SoFi offers a variety of services, from personal loans to credit cards and bank accounts, and has attracted a loyal following among younger customers. The results financially speak for themselves, with sales rising 44% in the second quarter to $858 million and adjusted earnings skyrocketing 7 times to $0.08 per share.
Part of the company's success has come from its fee-based revenue, like credit card fees, which rose 73% in the quarter to $378 million. The company's financial performance was so strong in the second quarter that management raised SoFi's full-year revenue guidance to about $3.4 billion -- a 31% jump from 2024.
Robinhood has benefited from an explosion of stock-buying interest over the past few years. The company's easy-to-use trading app is popular among younger investors, and the ability to buy and sell cryptocurrencies, along with stocks, in the app allows Robinhood to appeal to a wide group of investors.
It's easy to see just how popular Robinhood's platform is based on its Q2 results alone, in which revenue rose 45% to $989 million and earnings surged 100% to $0.42 per share. Much of these gains were fueled by Robinhood's transaction-based revenue, which rose 65% in the quarter and showed that investors are eager to continue using the app to invest.
What's more, Robinhood's funded customer accounts rose 10% in the quarter to 26.5 million, and the company's total platform assets nearly doubled to $279 billion. Both are indicators of Robinhood's impressive momentum.

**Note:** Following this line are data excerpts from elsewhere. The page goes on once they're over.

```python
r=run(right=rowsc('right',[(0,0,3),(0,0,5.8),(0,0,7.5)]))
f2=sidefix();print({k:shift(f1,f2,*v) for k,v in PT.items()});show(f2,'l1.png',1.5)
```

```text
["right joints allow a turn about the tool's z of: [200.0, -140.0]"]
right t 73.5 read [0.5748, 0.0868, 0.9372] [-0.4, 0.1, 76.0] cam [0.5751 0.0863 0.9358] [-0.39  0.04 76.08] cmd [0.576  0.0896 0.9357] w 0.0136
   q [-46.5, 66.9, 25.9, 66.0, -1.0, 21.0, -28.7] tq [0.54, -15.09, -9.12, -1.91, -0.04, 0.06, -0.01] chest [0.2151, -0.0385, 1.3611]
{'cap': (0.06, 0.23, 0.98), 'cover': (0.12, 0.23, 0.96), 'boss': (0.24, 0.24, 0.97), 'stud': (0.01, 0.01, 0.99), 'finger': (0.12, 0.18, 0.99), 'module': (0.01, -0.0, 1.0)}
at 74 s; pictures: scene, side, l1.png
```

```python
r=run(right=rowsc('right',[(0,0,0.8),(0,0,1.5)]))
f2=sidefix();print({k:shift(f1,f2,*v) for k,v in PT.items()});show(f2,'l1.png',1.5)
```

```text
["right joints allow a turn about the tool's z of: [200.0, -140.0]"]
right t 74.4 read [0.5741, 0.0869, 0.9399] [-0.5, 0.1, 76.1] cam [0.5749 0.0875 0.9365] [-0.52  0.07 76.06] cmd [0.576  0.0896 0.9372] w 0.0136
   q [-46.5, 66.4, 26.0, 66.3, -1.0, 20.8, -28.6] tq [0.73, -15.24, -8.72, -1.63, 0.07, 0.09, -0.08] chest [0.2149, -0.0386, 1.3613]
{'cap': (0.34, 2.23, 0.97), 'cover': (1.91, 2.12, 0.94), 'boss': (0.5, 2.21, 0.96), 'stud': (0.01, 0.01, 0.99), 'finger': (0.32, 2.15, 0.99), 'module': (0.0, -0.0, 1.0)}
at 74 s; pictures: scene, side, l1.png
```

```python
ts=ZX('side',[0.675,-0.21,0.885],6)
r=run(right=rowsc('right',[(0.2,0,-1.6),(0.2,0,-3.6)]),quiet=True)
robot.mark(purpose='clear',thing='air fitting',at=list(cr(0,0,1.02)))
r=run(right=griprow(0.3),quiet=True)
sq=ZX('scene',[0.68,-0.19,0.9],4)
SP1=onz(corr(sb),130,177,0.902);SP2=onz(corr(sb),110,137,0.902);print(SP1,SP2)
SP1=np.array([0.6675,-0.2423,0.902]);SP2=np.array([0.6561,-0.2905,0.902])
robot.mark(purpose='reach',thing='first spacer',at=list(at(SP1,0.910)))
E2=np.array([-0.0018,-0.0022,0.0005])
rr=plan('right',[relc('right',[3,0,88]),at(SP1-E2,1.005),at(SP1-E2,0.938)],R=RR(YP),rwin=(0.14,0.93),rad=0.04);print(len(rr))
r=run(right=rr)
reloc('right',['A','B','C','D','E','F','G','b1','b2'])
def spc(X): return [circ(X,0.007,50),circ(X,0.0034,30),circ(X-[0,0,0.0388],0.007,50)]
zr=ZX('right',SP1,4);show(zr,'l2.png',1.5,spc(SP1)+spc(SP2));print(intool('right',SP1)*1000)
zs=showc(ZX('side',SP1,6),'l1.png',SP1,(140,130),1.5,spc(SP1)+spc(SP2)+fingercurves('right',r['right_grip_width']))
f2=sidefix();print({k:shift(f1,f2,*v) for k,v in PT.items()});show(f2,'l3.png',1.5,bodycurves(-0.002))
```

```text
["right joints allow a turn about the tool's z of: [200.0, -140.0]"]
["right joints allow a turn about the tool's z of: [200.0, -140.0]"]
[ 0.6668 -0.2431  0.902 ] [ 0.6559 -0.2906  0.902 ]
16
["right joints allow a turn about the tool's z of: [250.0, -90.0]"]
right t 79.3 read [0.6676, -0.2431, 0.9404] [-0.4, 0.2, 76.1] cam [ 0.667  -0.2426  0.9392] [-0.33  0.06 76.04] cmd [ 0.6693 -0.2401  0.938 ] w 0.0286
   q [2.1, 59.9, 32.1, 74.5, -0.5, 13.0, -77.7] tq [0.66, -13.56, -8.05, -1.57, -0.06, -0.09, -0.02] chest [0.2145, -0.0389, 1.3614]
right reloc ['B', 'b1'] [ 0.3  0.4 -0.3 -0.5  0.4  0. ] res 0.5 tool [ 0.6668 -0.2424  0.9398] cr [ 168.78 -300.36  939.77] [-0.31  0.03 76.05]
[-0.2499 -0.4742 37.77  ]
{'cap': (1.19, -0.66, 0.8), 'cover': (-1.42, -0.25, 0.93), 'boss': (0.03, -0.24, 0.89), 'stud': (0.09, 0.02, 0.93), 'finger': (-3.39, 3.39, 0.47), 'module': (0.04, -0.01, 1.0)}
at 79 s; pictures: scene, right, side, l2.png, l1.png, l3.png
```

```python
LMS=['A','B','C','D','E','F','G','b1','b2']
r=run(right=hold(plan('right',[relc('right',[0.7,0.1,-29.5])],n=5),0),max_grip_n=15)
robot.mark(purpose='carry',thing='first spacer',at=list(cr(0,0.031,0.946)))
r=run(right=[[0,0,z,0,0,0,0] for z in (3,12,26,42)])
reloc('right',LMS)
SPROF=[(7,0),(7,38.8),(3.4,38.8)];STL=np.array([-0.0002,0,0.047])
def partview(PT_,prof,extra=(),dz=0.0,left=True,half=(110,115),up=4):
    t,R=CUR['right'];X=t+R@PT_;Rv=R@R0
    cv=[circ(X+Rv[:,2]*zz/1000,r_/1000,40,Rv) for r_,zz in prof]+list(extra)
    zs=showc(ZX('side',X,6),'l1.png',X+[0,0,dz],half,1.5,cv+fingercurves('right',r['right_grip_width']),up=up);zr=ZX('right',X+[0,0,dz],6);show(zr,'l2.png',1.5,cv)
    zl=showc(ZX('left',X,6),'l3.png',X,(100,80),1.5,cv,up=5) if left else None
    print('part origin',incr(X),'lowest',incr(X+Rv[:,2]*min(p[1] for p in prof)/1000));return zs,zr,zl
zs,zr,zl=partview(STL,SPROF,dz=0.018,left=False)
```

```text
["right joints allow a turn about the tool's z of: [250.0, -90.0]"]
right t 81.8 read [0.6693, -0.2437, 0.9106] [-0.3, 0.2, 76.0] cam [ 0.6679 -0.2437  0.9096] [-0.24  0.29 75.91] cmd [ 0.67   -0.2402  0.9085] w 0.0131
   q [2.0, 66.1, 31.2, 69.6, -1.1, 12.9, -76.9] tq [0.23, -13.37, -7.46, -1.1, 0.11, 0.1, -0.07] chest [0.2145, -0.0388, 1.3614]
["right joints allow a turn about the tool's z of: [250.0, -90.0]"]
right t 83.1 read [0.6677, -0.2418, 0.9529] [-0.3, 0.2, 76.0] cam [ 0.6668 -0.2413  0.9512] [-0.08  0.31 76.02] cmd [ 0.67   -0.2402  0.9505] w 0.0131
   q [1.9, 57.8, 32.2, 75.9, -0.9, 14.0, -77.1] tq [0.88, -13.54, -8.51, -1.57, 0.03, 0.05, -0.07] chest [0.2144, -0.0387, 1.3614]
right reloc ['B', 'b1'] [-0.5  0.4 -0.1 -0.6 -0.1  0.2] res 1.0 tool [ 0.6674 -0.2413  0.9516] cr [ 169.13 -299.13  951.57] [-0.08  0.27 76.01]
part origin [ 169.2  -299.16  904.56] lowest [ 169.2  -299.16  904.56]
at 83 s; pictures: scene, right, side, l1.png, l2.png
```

While Robinhood and SoFi are both growing at a healthy clip and attracting new customers, it's important to take a look at each stock's valuation, especially in light of their massive share price gains over the past few years.
SoFi's stock has a price-to-earnings ratio of about 50, which is expensive when compared to the S&P 500's average P/E ratio of 28. But it's still cheaper than Robinhood's P/E ratio of 56.
While Robinhood certainly has lots of momentum right now, its higher valuation and its astronomical share price gains over the past few years mean there's very little room for error. For example, despite Robinhood's strong quarter in which sales and earnings beat Wall Street's consensus estimates and users increased, its share price fell during the quarterly earnings call because investors didn't like some of the costs associated with the company's recent acquisitions.
Whenever a stock has gained so much in such a short time, investors can begin to expect near-perfection in its quarterly results. For that reason, and the stock's higher valuation relative to SoFi's, I think SoFi stock looks like the better buy right now.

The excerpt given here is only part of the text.